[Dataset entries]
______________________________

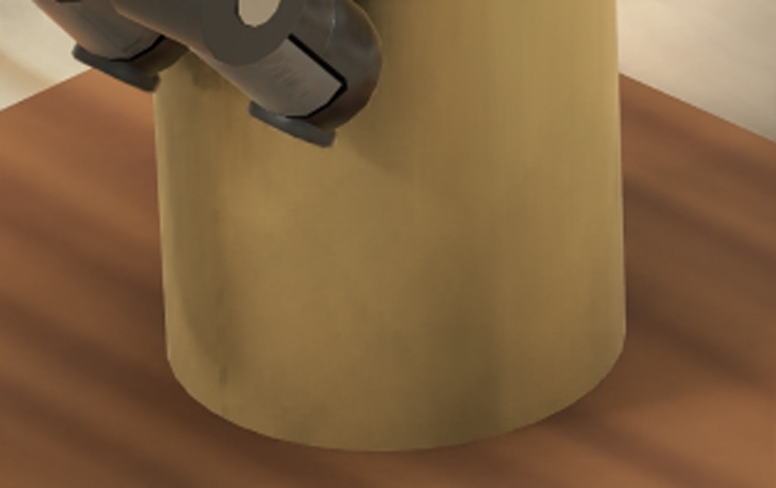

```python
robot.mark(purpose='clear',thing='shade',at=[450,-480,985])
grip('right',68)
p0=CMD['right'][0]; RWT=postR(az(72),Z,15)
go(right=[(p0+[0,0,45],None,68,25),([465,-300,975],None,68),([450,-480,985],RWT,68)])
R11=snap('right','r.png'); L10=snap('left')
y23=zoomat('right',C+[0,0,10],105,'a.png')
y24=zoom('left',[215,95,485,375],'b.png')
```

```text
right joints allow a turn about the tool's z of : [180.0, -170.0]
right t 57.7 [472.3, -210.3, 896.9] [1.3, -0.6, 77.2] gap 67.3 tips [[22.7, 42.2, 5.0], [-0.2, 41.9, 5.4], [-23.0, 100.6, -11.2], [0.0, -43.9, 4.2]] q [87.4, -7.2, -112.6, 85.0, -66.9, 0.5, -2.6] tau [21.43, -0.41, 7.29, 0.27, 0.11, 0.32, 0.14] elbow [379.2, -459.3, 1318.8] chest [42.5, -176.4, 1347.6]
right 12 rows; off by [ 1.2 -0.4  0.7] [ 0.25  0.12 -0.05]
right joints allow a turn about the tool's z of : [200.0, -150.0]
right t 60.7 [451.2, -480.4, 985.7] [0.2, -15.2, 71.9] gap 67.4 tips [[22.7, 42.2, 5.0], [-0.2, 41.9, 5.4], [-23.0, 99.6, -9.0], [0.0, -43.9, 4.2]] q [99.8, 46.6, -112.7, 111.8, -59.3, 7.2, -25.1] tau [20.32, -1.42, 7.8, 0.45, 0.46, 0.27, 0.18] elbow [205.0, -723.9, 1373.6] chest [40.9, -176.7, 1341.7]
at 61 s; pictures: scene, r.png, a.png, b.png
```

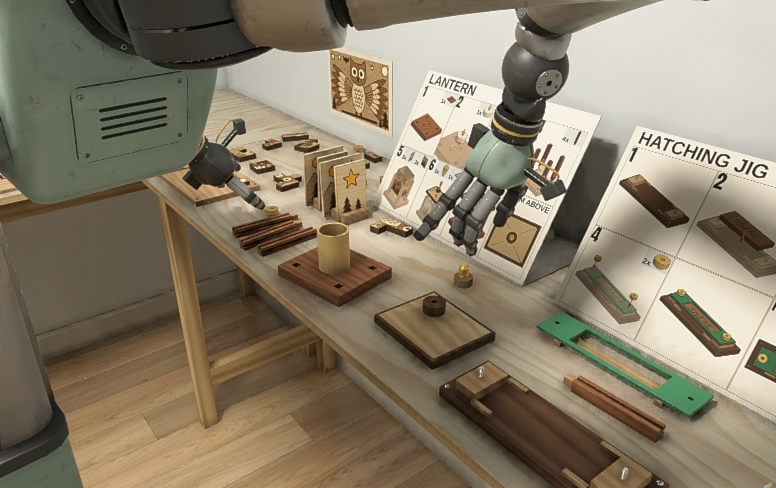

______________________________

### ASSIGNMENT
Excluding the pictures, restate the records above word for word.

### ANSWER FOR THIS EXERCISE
```python
robot.mark(purpose='clear',thing='shade',at=[450,-480,985])
grip('right',68)
p0=CMD['right'][0]; RWT=postR(az(72),Z,15)
go(right=[(p0+[0,0,45],None,68,25),([465,-300,975],None,68),([450,-480,985],RWT,68)])
R11=snap('right','r.png'); L10=snap('left')
y23=zoomat('right',C+[0,0,10],105,'a.png')
y24=zoom('left',[215,95,485,375],'b.png')
```

```text
right joints allow a turn about the tool's z of : [180.0, -170.0]
right t 57.7 [472.3, -210.3, 896.9] [1.3, -0.6, 77.2] gap 67.3 tips [[22.7, 42.2, 5.0], [-0.2, 41.9, 5.4], [-23.0, 100.6, -11.2], [0.0, -43.9, 4.2]] q [87.4, -7.2, -112.6, 85.0, -66.9, 0.5, -2.6] tau [21.43, -0.41, 7.29, 0.27, 0.11, 0.32, 0.14] elbow [379.2, -459.3, 1318.8] chest [42.5, -176.4, 1347.6]
right 12 rows; off by [ 1.2 -0.4  0.7] [ 0.25  0.12 -0.05]
right joints allow a turn about the tool's z of : [200.0, -150.0]
right t 60.7 [451.2, -480.4, 985.7] [0.2, -15.2, 71.9] gap 67.4 tips [[22.7, 42.2, 5.0], [-0.2, 41.9, 5.4], [-23.0, 99.6, -9.0], [0.0, -43.9, 4.2]] q [99.8, 46.6, -112.7, 111.8, -59.3, 7.2, -25.1] tau [20.32, -1.42, 7.8, 0.45, 0.46, 0.27, 0.18] elbow [205.0, -723.9, 1373.6] chest [40.9, -176.7, 1341.7]
at 61 s; pictures: scene, r.png, a.png, b.png
```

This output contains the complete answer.